A Caça, de M. A. Bennett | Resenha
‘A Caça’: privilégio de quem?
Ter privilégios. Vantagens. Ser o melhor. O favorecimento, no entanto, não define caráter. Pelo contrário. Às vezes – quase sempre -, é capaz de esconder a essência mais sombria e egoísta do ser humano. E é nesse mundo de status, reputações e poder que se desenvolve a trama de A Caça, de M. A. Bennett, publicado pela editora Arqueiro.
Na história, Greer MacDonald precisa se adaptar à nova escola STAG, o colégio interno mais antigo e tradicional da Inglaterra, onde entrou como bolsista. O problema é que lá, ela convive com alunos ricos e privilegiados, exatamente o que ela não é. Até que, um dia, ela recebe um convite de Henry de Warlencourt, garoto mais popular do colégio, para um evento exclusivo e restrito. O que ela não poderia imaginar é que esse “sonho” pode virar um pesadelo mortal.
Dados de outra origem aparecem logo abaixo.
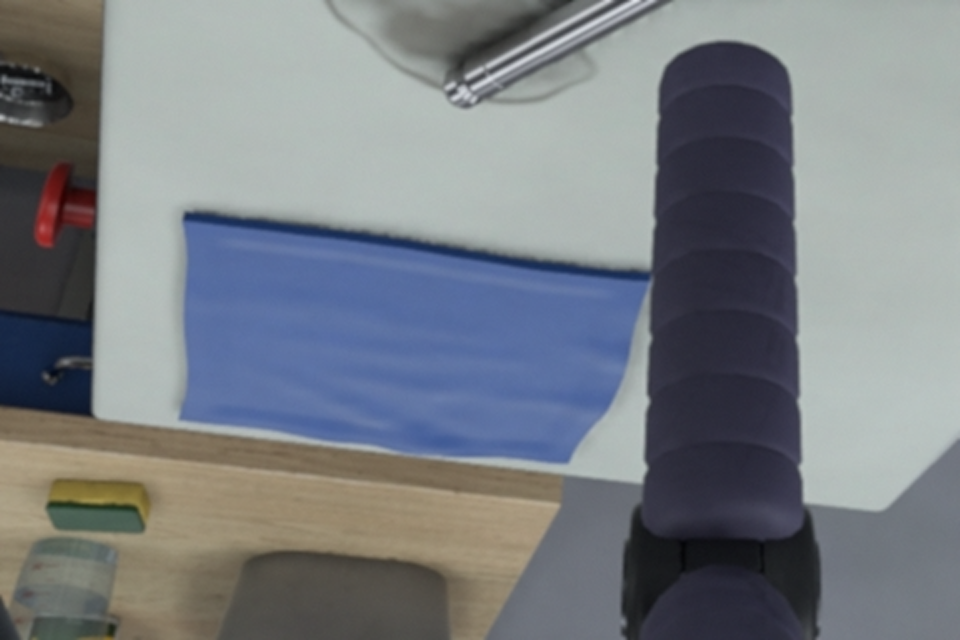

A Caça me surpreendeu. Diferente do que eu imaginava que seria. Mas eu gostei, e muito. Gostei da dinâmica da narrativa e de como a autora incita o debate sobre privilégios, desigualdade social e o embate entre o tradicional e o tecnológico. Tudo muito pertinente, muito atual, apesar do conservadorismo exacerbado representado na ideologia e nos alunos/funcionários da STAGS. Embora seja um conservadorismo não tão ficcional assim, se pararmos pra pensar e analisar como está o mundo atualmente.
A construção da essência e dos propósitos dos medievais – o grupo dos populares liderado por Henry -, bem como os de Shafeen e Nel, foi correta e eles evoluíram bem, ao longo da trama. Mas tenho as minhas dúvidas quanto à protagonista. Quando terminei o livro, fiquei na dúvida se realmente gostei ou não de Greer. Talvez, não totalmente em ambos os sentidos. À princípio, Greer mostrou muito potencial. Cheia de personalidade, femininista e dona de si, sem se preocupar com a superficialidade e a futilidade alheias. Mas senti que isso, no decorrer da história, foi mudando. Apesar de, toda hora, eu me policiar para lembrar que Greer era apenas uma adolescente com profundas questões pessoais, seu deslumbramento em meio à realidade dos medievais me incomodou bastante. Principalmente quando esse deslumbramento afetava a sua percepção e, acima de tudo, o seu julgamento.
No geral, contudo, a trama me prendeu. Apesar do excesso de detalhes capazes de embrulhar o estômago, entendo que essa crueldade, essa narrativa seca e direta são necessárias para causar a reflexão e o impacto que, eu imagino, sejam o objetivo da autora. E, de fato, funcionou. Pelo menos, para mim. Assim como as reviravoltas que deram aquela sensação agridoce de surpresa, euforia e revolta.